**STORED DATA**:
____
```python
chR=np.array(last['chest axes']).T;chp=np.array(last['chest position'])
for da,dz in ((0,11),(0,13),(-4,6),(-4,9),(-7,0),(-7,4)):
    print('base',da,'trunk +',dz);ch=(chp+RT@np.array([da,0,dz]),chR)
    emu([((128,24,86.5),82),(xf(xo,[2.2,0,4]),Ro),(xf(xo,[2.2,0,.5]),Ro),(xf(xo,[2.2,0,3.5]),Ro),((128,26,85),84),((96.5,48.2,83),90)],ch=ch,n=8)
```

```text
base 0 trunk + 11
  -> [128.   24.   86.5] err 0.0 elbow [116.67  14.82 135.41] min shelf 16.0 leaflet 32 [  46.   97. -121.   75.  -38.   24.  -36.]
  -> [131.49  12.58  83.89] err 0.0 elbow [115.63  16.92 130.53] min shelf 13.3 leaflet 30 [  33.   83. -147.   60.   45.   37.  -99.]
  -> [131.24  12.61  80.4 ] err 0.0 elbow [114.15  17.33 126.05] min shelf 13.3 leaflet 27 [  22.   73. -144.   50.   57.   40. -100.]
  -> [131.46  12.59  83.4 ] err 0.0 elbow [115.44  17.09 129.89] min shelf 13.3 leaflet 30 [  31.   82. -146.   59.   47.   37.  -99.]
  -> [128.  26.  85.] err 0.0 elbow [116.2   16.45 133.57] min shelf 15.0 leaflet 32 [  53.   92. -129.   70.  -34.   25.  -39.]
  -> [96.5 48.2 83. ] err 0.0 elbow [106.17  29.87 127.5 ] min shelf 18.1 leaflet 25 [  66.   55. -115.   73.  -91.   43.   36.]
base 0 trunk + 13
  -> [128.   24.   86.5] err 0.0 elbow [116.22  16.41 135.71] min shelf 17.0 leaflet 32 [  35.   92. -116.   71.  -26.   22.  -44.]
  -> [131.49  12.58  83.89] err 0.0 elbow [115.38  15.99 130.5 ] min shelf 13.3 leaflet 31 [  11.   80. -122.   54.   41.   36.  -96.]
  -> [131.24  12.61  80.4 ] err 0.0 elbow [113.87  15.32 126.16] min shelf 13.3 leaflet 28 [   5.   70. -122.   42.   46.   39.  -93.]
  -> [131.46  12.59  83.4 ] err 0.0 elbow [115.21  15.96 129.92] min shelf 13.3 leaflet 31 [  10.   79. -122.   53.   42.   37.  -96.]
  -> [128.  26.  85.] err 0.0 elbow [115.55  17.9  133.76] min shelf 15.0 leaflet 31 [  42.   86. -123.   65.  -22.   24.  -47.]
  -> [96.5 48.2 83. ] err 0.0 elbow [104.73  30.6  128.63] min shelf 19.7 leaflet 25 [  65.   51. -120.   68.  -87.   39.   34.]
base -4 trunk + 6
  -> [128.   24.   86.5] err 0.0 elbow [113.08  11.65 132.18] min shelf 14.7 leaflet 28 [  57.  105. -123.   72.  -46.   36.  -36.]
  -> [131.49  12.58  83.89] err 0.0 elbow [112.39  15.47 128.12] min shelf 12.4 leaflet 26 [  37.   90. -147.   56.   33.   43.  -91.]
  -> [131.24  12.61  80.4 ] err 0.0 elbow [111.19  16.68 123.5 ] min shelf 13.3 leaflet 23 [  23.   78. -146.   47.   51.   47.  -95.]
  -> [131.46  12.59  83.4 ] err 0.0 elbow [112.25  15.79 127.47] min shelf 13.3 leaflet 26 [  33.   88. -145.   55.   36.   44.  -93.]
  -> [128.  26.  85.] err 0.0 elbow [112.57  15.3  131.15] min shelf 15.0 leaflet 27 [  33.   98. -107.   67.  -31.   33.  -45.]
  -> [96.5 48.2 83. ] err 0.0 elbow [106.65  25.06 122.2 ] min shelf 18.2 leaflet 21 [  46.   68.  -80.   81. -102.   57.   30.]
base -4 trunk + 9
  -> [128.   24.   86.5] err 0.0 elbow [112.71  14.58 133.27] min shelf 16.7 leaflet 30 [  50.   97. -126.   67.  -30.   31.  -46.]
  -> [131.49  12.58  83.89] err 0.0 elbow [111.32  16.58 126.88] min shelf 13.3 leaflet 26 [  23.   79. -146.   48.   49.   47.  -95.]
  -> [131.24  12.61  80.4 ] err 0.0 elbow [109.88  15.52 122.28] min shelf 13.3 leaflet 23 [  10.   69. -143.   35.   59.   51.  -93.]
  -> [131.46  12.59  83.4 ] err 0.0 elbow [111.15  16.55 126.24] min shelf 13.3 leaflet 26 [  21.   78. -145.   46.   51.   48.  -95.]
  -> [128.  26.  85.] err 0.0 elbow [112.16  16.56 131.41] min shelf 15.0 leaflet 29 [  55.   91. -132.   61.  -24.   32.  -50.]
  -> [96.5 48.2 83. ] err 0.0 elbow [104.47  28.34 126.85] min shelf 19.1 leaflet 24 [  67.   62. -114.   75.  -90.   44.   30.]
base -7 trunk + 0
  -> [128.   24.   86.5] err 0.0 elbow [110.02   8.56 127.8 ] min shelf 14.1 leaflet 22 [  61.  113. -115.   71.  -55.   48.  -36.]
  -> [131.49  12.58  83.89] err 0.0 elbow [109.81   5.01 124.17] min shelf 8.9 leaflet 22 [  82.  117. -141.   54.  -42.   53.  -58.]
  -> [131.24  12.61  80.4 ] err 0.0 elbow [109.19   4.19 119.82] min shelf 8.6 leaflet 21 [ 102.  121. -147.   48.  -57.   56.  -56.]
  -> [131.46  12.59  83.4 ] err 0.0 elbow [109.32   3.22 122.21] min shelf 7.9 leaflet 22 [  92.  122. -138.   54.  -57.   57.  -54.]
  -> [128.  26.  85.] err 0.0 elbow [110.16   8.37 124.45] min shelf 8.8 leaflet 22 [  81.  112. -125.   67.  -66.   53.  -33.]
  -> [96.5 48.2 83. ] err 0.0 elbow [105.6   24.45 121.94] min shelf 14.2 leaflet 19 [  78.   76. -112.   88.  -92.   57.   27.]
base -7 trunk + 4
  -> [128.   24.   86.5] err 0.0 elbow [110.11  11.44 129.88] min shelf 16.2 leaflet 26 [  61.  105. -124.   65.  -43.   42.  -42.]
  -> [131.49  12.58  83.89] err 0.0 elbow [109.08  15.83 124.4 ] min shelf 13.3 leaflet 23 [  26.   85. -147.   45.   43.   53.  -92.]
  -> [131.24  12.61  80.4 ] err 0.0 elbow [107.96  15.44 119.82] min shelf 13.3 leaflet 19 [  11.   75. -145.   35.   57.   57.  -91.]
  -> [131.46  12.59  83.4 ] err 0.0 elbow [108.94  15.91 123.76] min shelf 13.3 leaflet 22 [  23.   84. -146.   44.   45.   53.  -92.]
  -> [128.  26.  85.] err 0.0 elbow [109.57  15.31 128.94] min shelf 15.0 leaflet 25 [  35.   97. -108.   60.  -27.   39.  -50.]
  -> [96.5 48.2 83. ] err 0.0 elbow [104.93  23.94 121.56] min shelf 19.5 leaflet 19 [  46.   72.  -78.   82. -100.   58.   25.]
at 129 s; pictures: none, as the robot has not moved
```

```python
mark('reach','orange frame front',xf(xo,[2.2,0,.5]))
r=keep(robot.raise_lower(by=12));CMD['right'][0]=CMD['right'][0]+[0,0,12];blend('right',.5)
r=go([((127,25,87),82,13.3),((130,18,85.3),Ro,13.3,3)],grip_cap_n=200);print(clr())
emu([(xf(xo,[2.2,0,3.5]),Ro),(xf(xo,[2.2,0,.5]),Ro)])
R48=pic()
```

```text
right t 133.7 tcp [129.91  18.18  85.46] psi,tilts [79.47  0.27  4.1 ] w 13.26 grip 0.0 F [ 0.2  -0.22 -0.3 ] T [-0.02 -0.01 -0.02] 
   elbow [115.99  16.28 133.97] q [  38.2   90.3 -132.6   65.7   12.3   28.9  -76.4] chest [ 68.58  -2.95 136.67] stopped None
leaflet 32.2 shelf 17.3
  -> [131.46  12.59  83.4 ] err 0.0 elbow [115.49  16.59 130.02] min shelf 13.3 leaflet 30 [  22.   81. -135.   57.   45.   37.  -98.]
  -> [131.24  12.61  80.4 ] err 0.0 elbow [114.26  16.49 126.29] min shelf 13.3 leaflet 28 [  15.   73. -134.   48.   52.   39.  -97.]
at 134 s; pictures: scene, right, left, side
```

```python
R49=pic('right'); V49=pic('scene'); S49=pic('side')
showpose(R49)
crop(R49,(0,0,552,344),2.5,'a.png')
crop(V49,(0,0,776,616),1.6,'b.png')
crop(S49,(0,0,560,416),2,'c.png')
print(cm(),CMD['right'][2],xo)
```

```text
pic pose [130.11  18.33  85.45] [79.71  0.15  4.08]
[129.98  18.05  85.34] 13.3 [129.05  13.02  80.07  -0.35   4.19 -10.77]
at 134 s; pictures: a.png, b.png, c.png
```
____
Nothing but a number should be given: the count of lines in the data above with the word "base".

7